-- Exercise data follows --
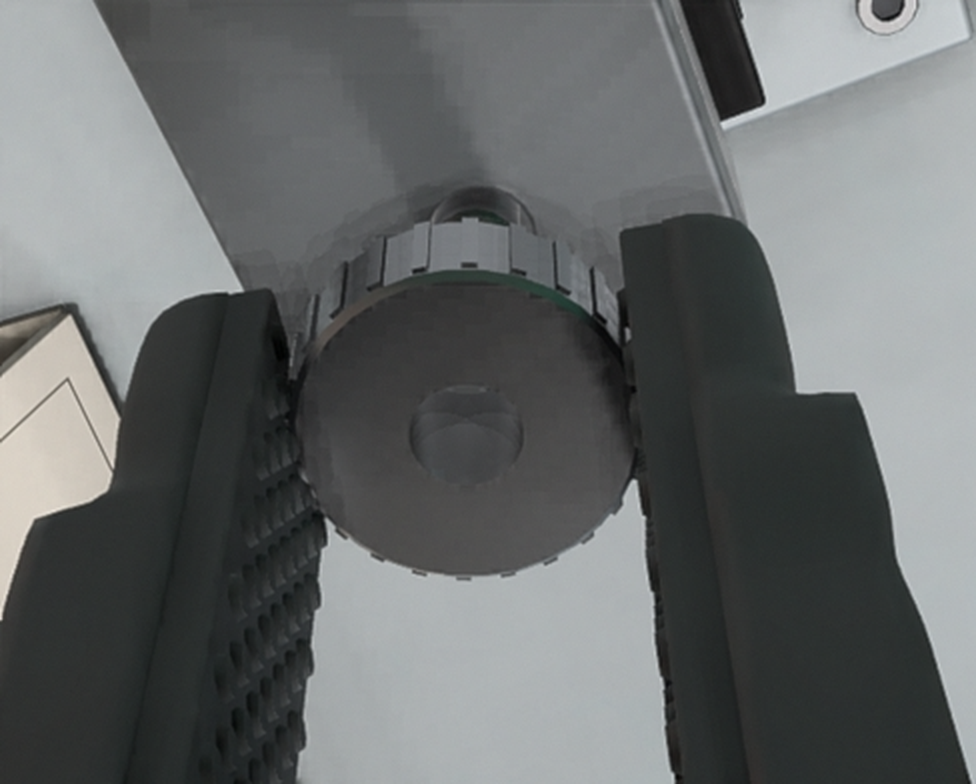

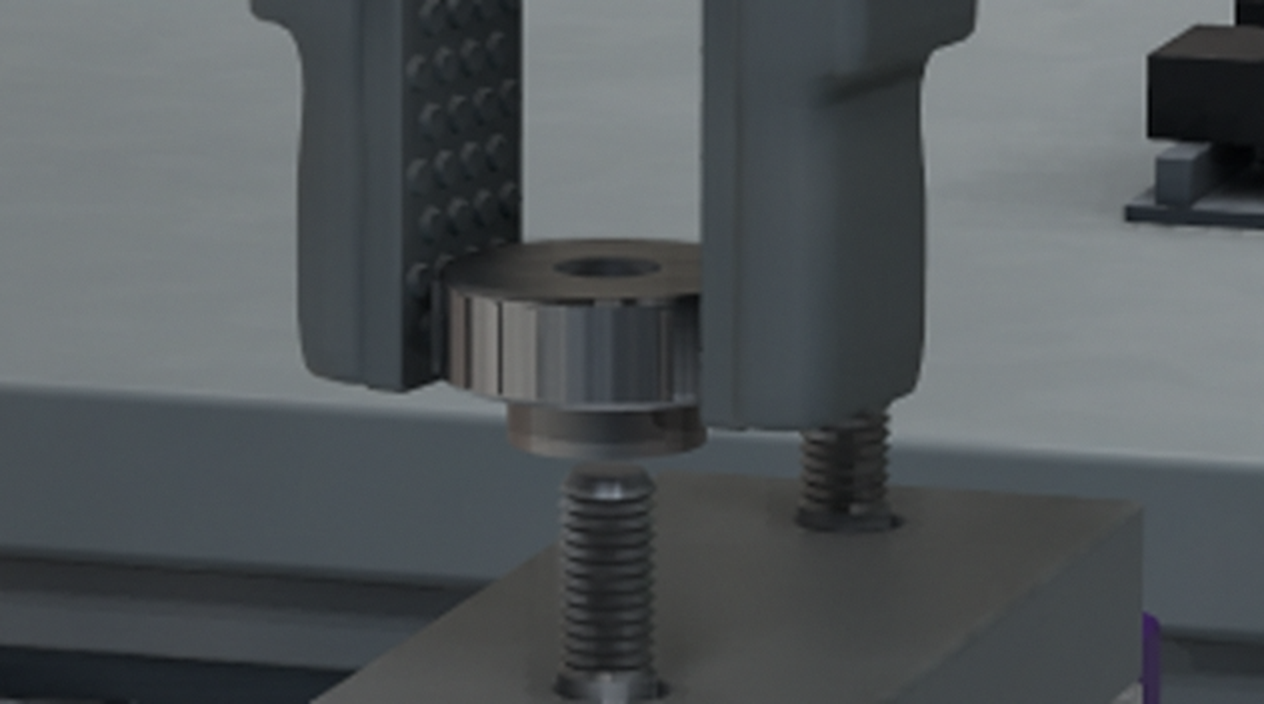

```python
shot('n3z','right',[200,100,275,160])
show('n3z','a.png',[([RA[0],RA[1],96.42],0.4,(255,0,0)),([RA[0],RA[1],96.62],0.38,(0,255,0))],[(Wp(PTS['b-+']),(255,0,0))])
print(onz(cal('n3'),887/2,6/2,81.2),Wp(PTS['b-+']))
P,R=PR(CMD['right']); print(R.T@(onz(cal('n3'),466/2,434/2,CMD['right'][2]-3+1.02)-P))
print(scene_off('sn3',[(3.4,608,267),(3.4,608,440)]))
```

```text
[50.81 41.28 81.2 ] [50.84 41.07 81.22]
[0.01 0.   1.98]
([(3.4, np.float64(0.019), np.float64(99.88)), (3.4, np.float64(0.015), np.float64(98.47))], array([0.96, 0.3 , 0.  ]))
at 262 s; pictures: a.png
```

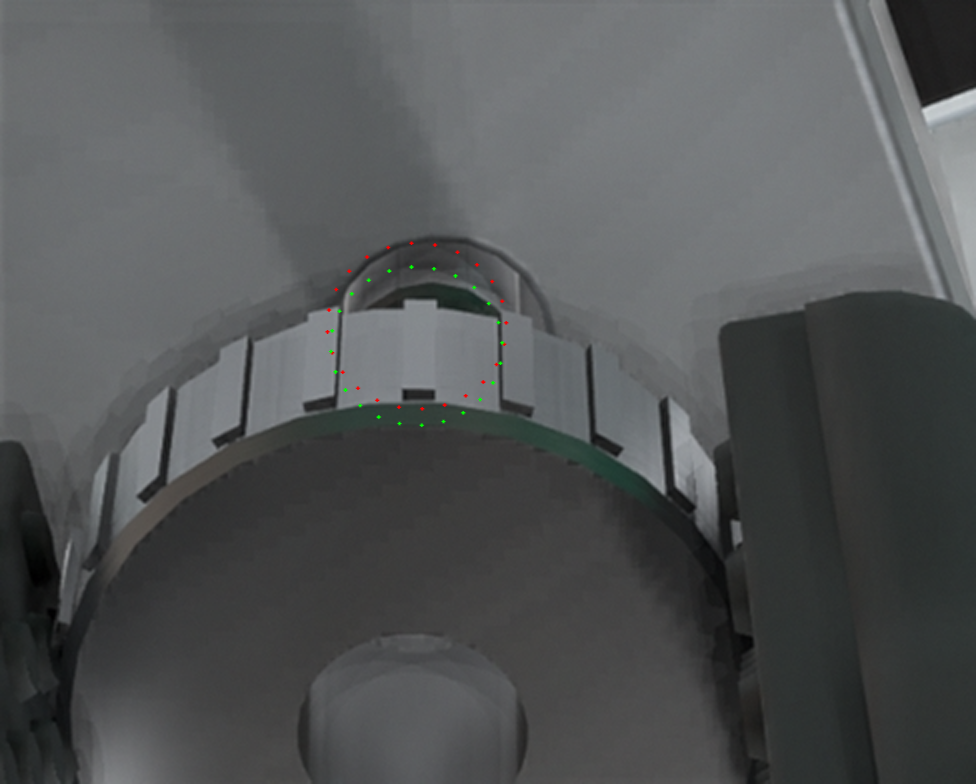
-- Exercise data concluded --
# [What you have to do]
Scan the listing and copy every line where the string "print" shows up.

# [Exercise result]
print(onz(cal('n3'),887/2,6/2,81.2),Wp(PTS['b-+']))
P,R=PR(CMD['right']); print(R.T@(onz(cal('n3'),466/2,434/2,CMD['right'][2]-3+1.02)-P))
print(scene_off('sn3',[(3.4,608,267),(3.4,608,440)]))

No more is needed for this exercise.